In our survey, <20% of the people with hypertension were treated. This very low level of treatment is comparable to other sub-Saharan countries.^{2, 3, 28} As in many developing countries, treatment of hypertension was nowhere near the ‘rule of halves’² and was well under the treatment rate in developed countries.^{29, 30, 31, 33} Moreover, the fact that hypertension treatment rises with age and is not associated with gender is consistent with other reports.^{2, 9, 27, 28}

Contrary to reports from the United States and Europe of higher prevalence of awareness and treatment in overweight and obese subjects,^{30, 31} our study showed no statistical association between BMI and hypertension awareness or treatment. A possible explanation might be that obesity or excess weight is not perceived as a risk factor for hypertension or any other health problem in Senegal. Stoutness is indeed socially valued in West Africa,³⁴ and consequently in Dakar it is possible that overweight or obese people feel no need to consult a health-care professional more often than other subjects, and thus do not present a higher prevalence in hypertension awareness or treatment. Finally, the prevalence of control was lower than the average in developed and in developing countries, including SSA.^{1, 2, 3, 9, 27, 28, 29, 30, 31, 33}

The study has some limitations. First, similar to that in many surveys our BP levels were based on the average of two measurements at a single visit, which may have overestimated the prevalence rates. Second, its cross-sectional design did not allow us to exclude reverse causation as the main explanation for some of the associations reported. Third, we were only able to consider pharmacological treatment. This is reductive because lifestyle changes are a fundamental part of BP control and should be considered as part of treatment. Fourth, we did not include in the study data on nutritional status and physical activity, which are major risk factors of hypertension. Other possible sources of bias include the documentation of self-reported hypertensive treatment by the participants. For example, subjects who incorrectly reported that they did not receive antihypertensive medication and had BP <140/90 mm Hg were considered normotensives. Finally, the limited sample size of our survey makes it difficult to generalize our findings to the Senegalese population, and the small absolute number of hypertensive subjects with controlled BP made it impossible to perform trend analysis on control of hypertension in age/sex subgroups.
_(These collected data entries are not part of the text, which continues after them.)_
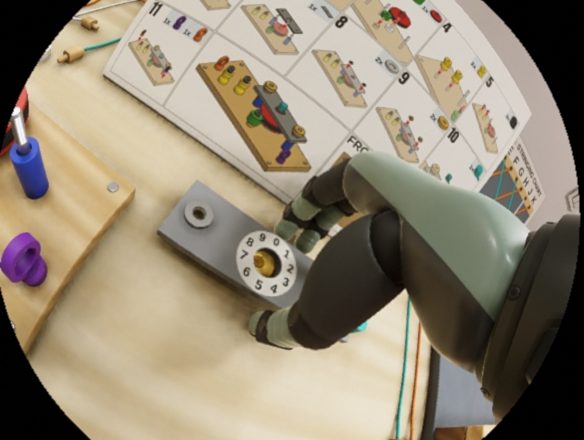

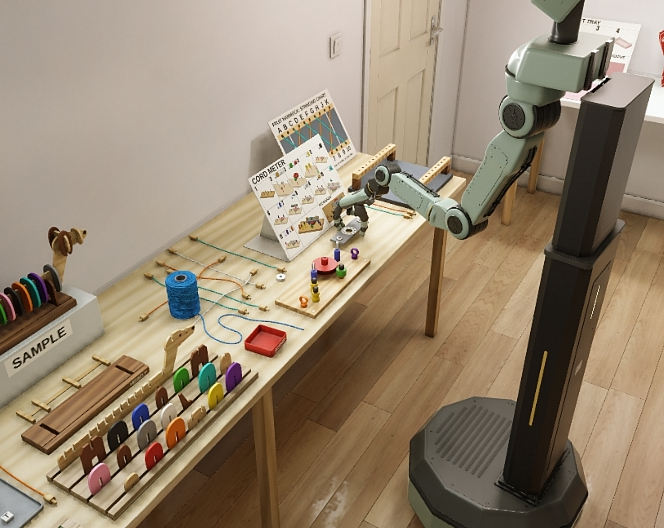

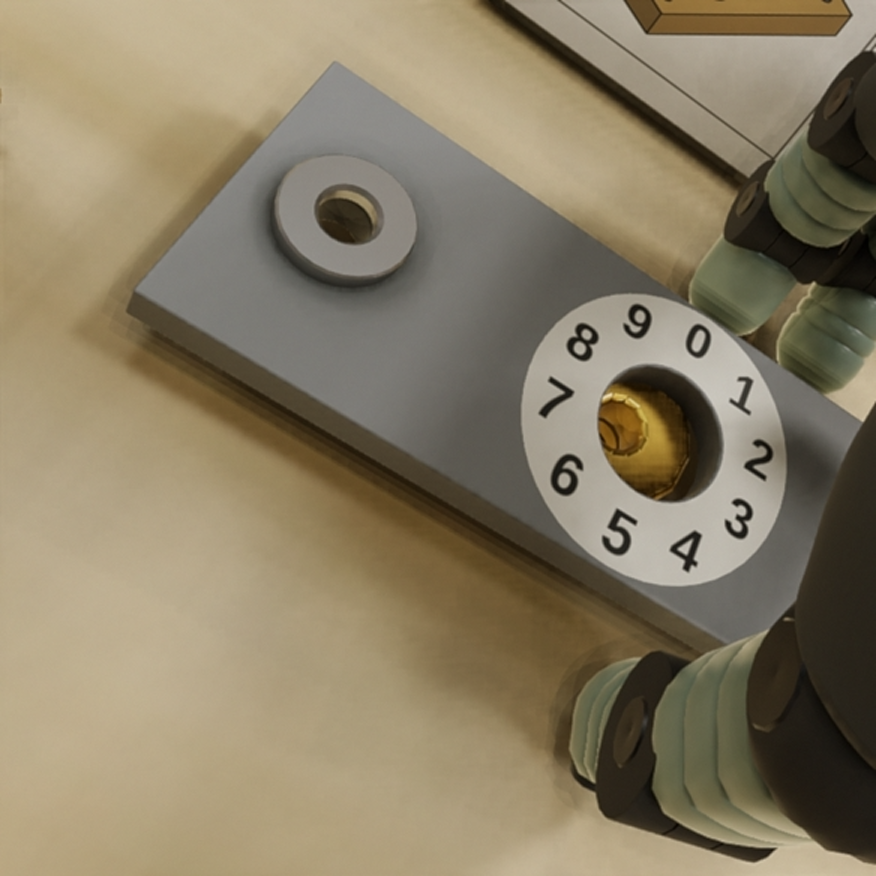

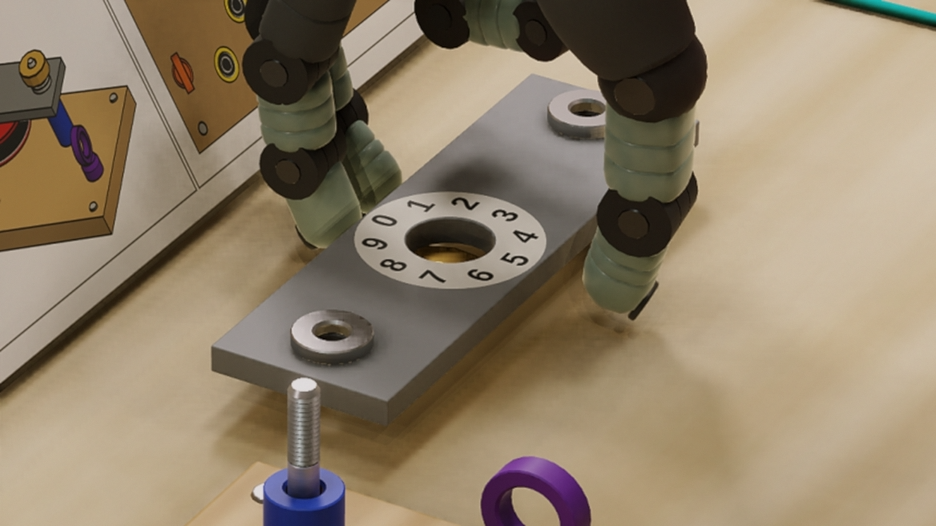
In conclusion, our study shows that the epidemiological transition currently underway in Senegal is particularly associated with a high prevalence of arterial hypertension. Unfortunately, the health-care system in Senegal is largely restricted to communicable diseases and NCDs have not received the attention they deserve.³⁵ Yet, given the very low rates of awareness, treatment and control in our sample, it is clear that the mortality rate associated with arterial hypertension is more significant in Senegal than in developed countries, where treatment is more accessible and modern medicine more available. Thus, the observation made by the Global Burden of Disease study that ‘the probability of a man or woman dying from an NCD is higher in SSA and other developing regions than in established market economies’³⁶ still remains true 15 years later. Awareness of hypertension largely depends on the capacity of the health system to provide diagnostic services for hypertension to the general population.⁵ As public health measures and intensified antihypertensive treatment seem to be effective in improving BP control rates, developing strategies for averting an NCD epidemic must be a priority objective.